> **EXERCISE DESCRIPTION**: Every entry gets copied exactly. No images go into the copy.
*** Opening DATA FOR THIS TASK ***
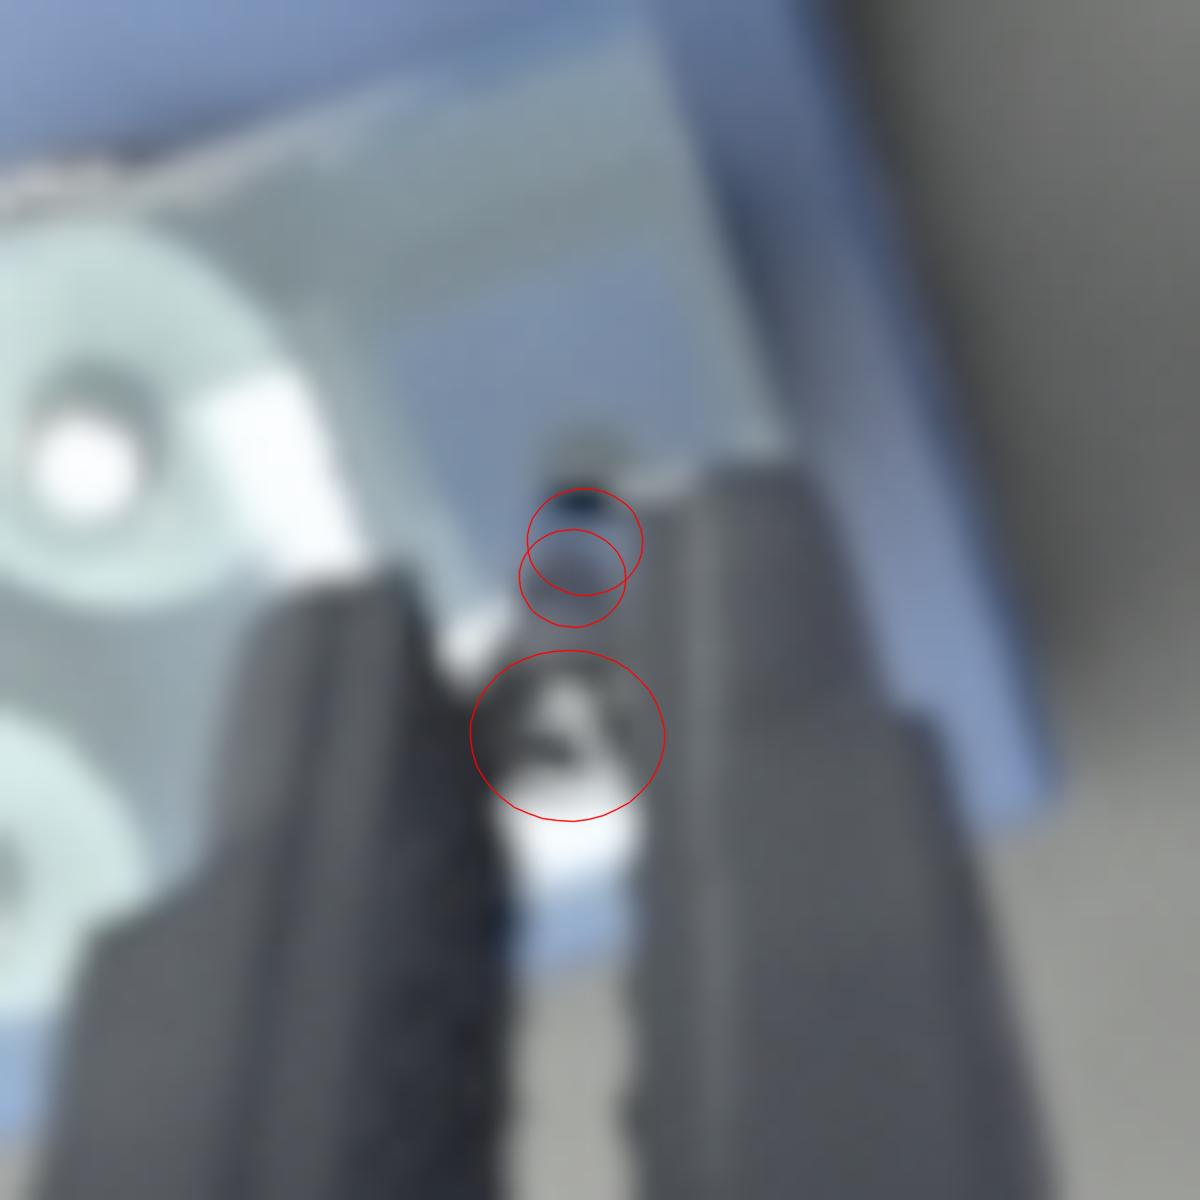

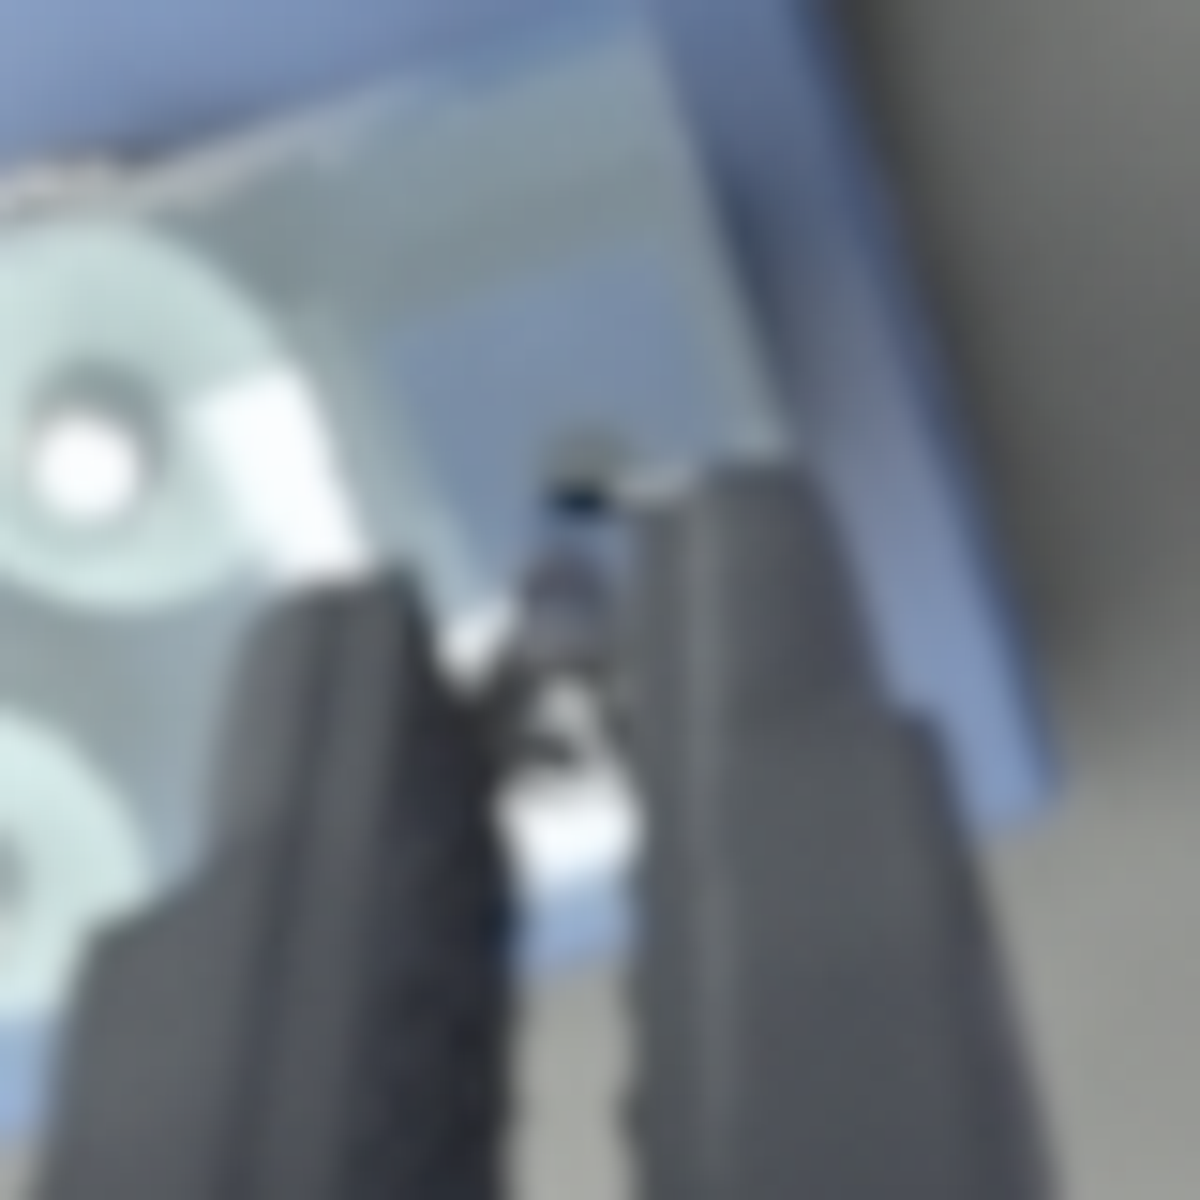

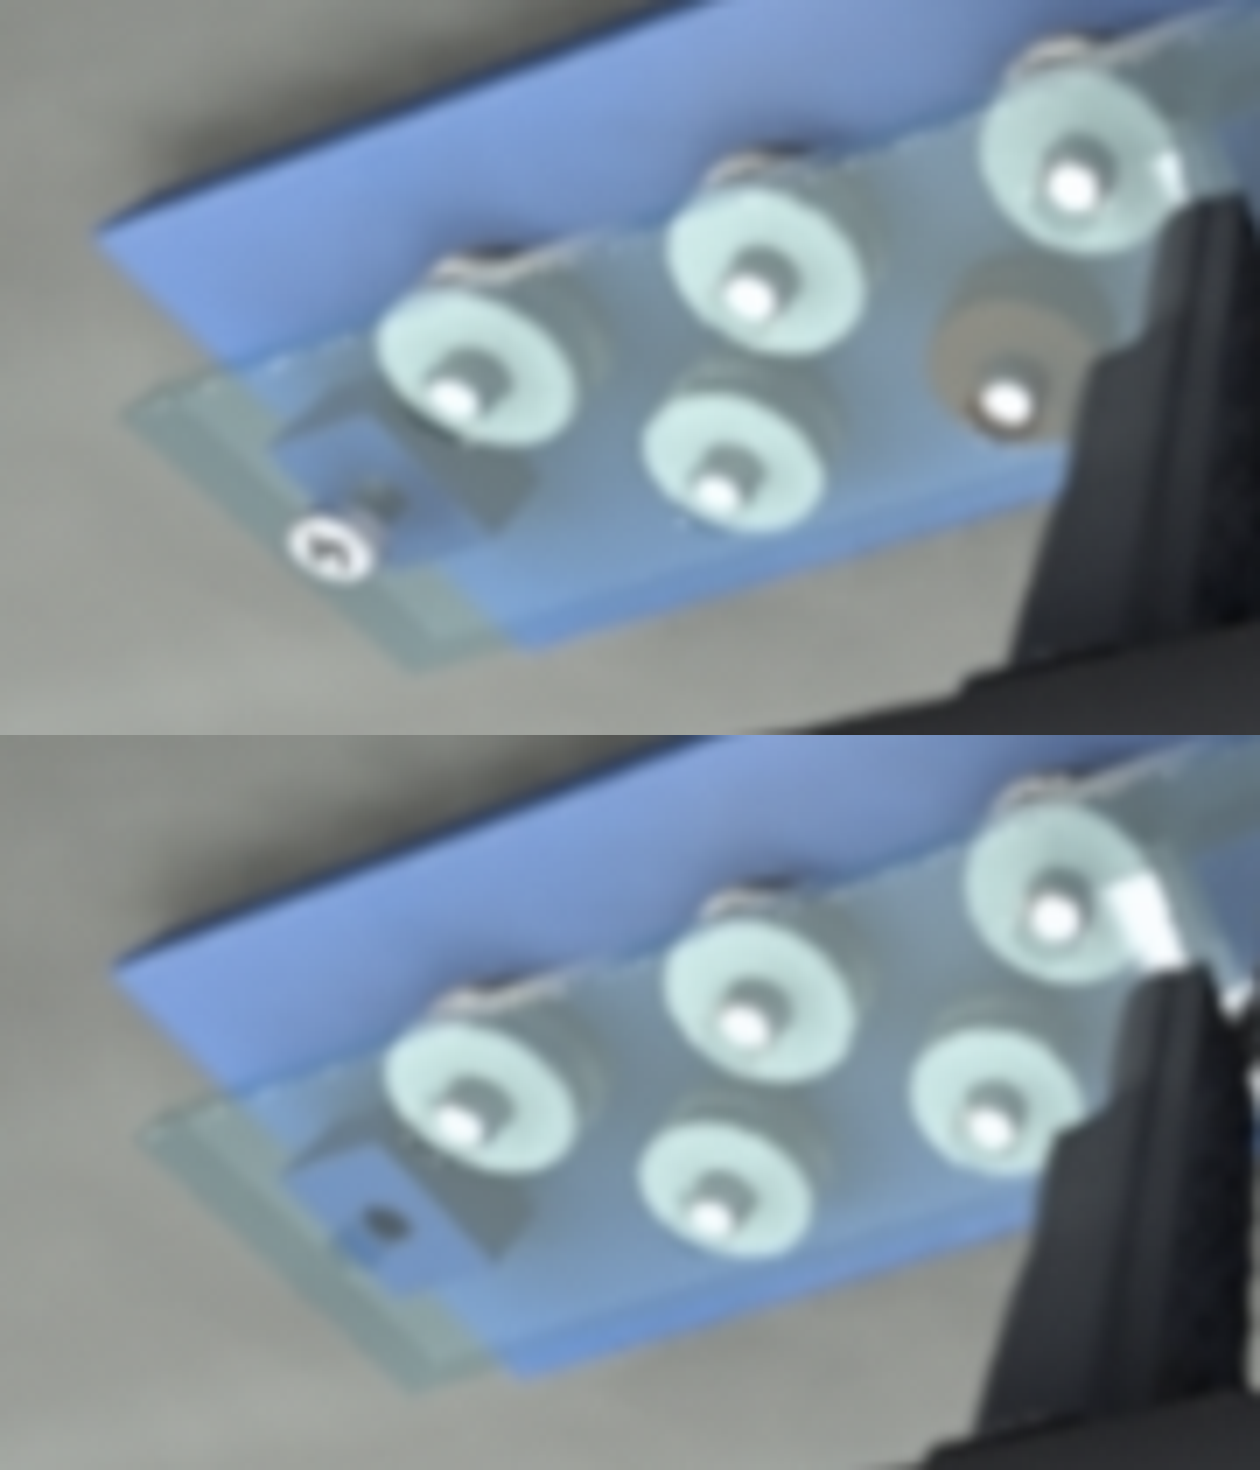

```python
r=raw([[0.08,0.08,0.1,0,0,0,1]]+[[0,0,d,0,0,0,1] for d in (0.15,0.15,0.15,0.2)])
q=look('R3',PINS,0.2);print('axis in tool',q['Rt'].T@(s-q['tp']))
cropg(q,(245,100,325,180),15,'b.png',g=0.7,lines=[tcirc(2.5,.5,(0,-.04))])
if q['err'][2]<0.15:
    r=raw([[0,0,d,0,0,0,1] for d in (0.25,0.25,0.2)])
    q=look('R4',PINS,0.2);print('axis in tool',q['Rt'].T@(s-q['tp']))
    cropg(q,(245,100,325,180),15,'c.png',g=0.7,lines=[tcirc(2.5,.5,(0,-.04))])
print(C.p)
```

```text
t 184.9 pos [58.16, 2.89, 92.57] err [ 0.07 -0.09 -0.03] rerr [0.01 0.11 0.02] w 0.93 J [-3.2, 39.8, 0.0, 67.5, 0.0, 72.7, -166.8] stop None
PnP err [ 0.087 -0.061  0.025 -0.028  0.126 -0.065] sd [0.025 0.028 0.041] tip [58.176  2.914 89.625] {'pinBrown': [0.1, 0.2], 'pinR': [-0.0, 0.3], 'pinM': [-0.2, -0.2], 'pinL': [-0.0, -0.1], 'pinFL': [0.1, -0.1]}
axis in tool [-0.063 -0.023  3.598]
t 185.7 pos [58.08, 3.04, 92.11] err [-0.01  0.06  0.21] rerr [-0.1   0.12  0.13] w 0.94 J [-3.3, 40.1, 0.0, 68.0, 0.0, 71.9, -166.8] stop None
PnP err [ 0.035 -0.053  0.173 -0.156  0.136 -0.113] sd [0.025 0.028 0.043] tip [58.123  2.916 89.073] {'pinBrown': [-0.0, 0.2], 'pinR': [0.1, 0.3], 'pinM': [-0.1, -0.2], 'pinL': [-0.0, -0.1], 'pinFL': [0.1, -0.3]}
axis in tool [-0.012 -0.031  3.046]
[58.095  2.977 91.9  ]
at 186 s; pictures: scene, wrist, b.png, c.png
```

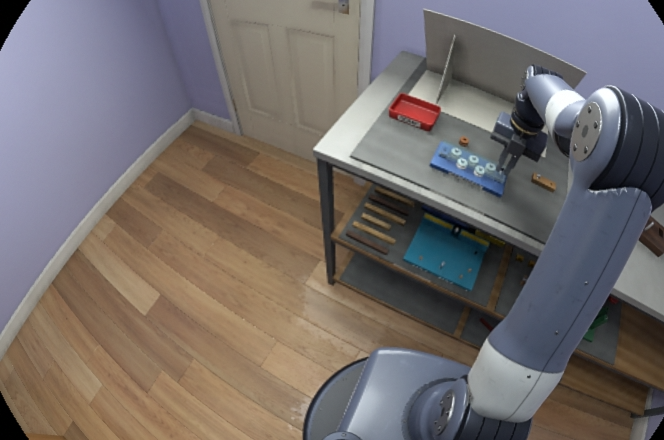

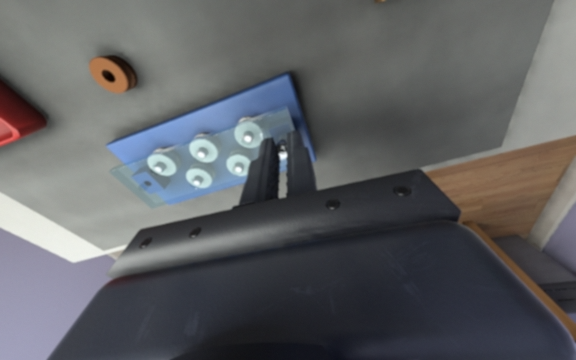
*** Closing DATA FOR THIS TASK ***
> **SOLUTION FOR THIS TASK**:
```python
r=raw([[0.08,0.08,0.1,0,0,0,1]]+[[0,0,d,0,0,0,1] for d in (0.15,0.15,0.15,0.2)])
q=look('R3',PINS,0.2);print('axis in tool',q['Rt'].T@(s-q['tp']))
cropg(q,(245,100,325,180),15,'b.png',g=0.7,lines=[tcirc(2.5,.5,(0,-.04))])
if q['err'][2]<0.15:
    r=raw([[0,0,d,0,0,0,1] for d in (0.25,0.25,0.2)])
    q=look('R4',PINS,0.2);print('axis in tool',q['Rt'].T@(s-q['tp']))
    cropg(q,(245,100,325,180),15,'c.png',g=0.7,lines=[tcirc(2.5,.5,(0,-.04))])
print(C.p)
```

```text
t 184.9 pos [58.16, 2.89, 92.57] err [ 0.07 -0.09 -0.03] rerr [0.01 0.11 0.02] w 0.93 J [-3.2, 39.8, 0.0, 67.5, 0.0, 72.7, -166.8] stop None
PnP err [ 0.087 -0.061  0.025 -0.028  0.126 -0.065] sd [0.025 0.028 0.041] tip [58.176  2.914 89.625] {'pinBrown': [0.1, 0.2], 'pinR': [-0.0, 0.3], 'pinM': [-0.2, -0.2], 'pinL': [-0.0, -0.1], 'pinFL': [0.1, -0.1]}
axis in tool [-0.063 -0.023  3.598]
t 185.7 pos [58.08, 3.04, 92.11] err [-0.01  0.06  0.21] rerr [-0.1   0.12  0.13] w 0.94 J [-3.3, 40.1, 0.0, 68.0, 0.0, 71.9, -166.8] stop None
PnP err [ 0.035 -0.053  0.173 -0.156  0.136 -0.113] sd [0.025 0.028 0.043] tip [58.123  2.916 89.073] {'pinBrown': [-0.0, 0.2], 'pinR': [0.1, 0.3], 'pinM': [-0.1, -0.2], 'pinL': [-0.0, -0.1], 'pinFL': [0.1, -0.3]}
axis in tool [-0.012 -0.031  3.046]
[58.095  2.977 91.9  ]
at 186 s; pictures: scene, wrist, b.png, c.png
```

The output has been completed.